Conventional OCE technology has been used to perform intravascular imaging [20, 21], atherosclerotic tissue imaging , and imaging of engineered and developing tissues . Phase-resolved measurement methods were also used in OCE technology [24, 25]. However, these earlier studies inherited difficulties from static elastography as they were based on speckle tracking, which has an intrinsic limitation. The speckle pattern is determined by the interference between the scatterers inside the coherence volume . So in conventional OCE, a speckle may not have the same signal amplitude or shape before and after deformation of the sample. Thus, it was difficult for conventional OCE to provide quantitative elastography based on a cross-correlation of speckles on the micro-scale. In this paper, we report micro-scale optical mapping of biomechanical properties of tissues based on a dynamic optical coherence elastography method in which tissue is excited by mechanical waves, and the biomechanical properties can be obtained by solving the wave equations, without the need for computationally expensive cross-correlations. Quantitative measurements of elastic moduli were obtained from tissue phantoms and from ex vivo human tissues.

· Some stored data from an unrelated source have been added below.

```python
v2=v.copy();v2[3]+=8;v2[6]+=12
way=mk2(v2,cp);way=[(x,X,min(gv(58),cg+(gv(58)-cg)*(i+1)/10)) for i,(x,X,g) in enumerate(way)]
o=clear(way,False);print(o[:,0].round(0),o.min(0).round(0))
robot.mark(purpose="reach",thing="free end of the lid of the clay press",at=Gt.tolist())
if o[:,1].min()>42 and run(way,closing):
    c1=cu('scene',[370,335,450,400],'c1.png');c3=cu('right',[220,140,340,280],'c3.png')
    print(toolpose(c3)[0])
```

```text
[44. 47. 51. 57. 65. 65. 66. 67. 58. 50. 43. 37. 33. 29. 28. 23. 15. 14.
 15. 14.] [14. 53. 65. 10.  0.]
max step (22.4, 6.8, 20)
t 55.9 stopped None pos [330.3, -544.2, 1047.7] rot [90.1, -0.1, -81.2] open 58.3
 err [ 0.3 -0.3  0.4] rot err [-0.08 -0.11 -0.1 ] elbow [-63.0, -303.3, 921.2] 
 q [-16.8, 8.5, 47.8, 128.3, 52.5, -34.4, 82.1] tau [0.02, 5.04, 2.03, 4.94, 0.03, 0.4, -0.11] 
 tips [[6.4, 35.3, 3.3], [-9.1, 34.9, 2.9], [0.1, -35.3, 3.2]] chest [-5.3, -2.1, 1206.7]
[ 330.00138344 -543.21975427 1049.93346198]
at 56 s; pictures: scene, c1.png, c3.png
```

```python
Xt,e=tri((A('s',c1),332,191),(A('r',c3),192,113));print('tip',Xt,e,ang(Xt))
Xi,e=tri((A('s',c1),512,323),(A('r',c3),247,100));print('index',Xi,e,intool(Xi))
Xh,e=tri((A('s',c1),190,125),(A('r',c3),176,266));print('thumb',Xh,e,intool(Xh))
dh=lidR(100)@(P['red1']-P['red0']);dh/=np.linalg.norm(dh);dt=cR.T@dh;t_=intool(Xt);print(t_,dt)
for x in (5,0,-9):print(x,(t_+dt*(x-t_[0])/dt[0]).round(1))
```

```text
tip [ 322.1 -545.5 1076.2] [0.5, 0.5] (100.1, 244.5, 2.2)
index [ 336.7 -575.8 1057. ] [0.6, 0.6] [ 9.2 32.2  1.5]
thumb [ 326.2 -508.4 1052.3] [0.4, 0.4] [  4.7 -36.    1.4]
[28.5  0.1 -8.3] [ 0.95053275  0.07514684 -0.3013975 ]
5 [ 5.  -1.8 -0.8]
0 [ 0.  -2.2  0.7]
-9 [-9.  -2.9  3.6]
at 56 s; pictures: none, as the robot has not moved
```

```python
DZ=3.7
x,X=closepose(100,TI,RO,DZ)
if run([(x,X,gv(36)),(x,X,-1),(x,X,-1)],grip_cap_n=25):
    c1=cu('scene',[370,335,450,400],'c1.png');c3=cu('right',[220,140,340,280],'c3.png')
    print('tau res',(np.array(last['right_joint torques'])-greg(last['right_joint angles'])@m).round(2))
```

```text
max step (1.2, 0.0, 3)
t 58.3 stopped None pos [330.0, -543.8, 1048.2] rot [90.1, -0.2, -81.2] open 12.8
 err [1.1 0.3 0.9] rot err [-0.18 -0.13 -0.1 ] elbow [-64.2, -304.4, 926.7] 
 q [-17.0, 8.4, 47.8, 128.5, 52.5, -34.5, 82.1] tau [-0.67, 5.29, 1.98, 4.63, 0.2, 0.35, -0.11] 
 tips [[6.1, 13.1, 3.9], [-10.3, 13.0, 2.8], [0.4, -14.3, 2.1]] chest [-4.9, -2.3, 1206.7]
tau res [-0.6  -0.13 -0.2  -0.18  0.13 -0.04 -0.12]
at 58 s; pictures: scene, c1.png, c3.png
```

Our OCE system is derived from a spectral-domain OCT imaging system. In this system, the low-coherence light source consists of a Nd:YVO4-pumped titanium:sapphire laser, which has a center wavelength of 800 nm and a bandwidth of 100 nm, providing an axial resolution of 3 μm in the tissue phantoms. A 12.5 mm diameter 40 mm focal length lens was used in the sample arm to provide a transverse resolution of 13 μm. The average power incident on the samples was 10 mW. A line camera was used to detect the spectral interference signal with an acquisition rate of 25 kHz. As shown in Fig. 1, a glass window stage was fixed in the sample arm of the OCE system to restrict the upper boundary of the tissue phantoms and tissues, yet enable optical imaging through the window. The sample stage was mounted on a mechanical wave driver (SF-9324, PASCO scientific, Roseville, CA), which provided a frequency range of 0.1 Hz to 5 kHz and a maximum amplitude of 7 mm at 1 Hz, decreasing with increasing frequency. The driving waveform was programmed and synchronized with the image acquisition. Samples were mounted between the upper glass window and the sample stage, which are both of larger transverse size than the tissue phantom or tissue samples, with only minimal contact and force prior to data acquisition. To perform M-mode (motion mode, repetitive axial depth-scans into the tissue, acquired at a fixed transverse position over time) OCE, optical backscattering signals were acquired through the upper glass window while the driving mechanical perturbations were exerted simultaneously through the sample stage, compressing the sample vertically. Step and 20 Hz sinusoidal waveforms were used in the OCE experiments.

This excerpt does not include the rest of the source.